American actor (born 1962)

James O'Heir (born February 4, 1962) is an American actor and comedian. He is best known for portraying Jerry Gergich on the NBC sitcom Parks and Recreation.

O'Heir first became active in Chicago theater and improv during the late 1980s and early 1990s as part of the comedic theater troupe "White Noise", and appeared in such plays as The Book of Blanche, Stumpy's Gang and Ad-Nauseam with the group. O'Heir has appeared in several films and made guest appearances on such shows as The Drew Carey Show, Friends, Boston Legal, Malcolm in the Middle, Star Trek: Voyager, 3rd Rock from the Sun, ER, Parenthood, Brooklyn Nine-Nine, and Better Call Saul.

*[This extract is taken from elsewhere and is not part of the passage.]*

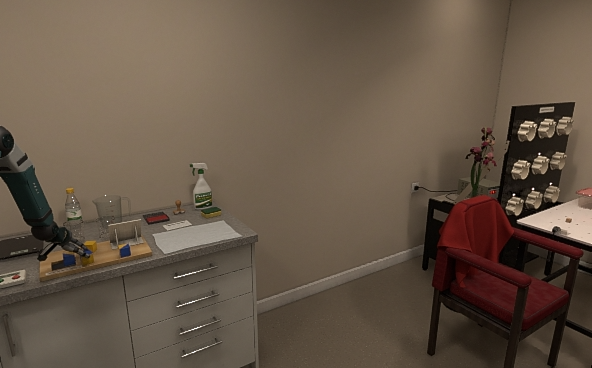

In 2000, he starred in the Comedy Central series Strip Mall as Harvey Krudup, the husband of protagonist Tammi Tyler, who was played by Julie Brown.

==Early life and education==
O'Heir was born in Blue Island, Illinois to John and Eileen O’Heir (né O’Keefe) and was raised in nearby Lansing, Illinois. He is a graduate of the Thornton Fractional South High School in Lansing, Illinois, and of Loyola University Chicago.

==Career==
===Theatre===
O'Heir was active in the Chicago theater during the late 1980s and early 1990s, training and performing improvisational comedy at Chicago's Second City and as a member of the six-person sketch comedy troupe "White Noise", which formed in 1987. The group wrote and produced comedic plays that often employed bizarre humor or black comedy. Starting in November 1988, O'Heir appeared in White Noise's production of The Book of Blanche, about a woman who falls through a television screen and ends up in a fantasy world influenced by various television show genres. In July 1989, O'Heir appeared in the Chicago premiere of the Tom Griffin play The Boys Next Door at the Edgewater Theatre Center. O'Heir played Norman Bulansky, a childlike middle-aged mentally handicapped man who works at a doughnut shop.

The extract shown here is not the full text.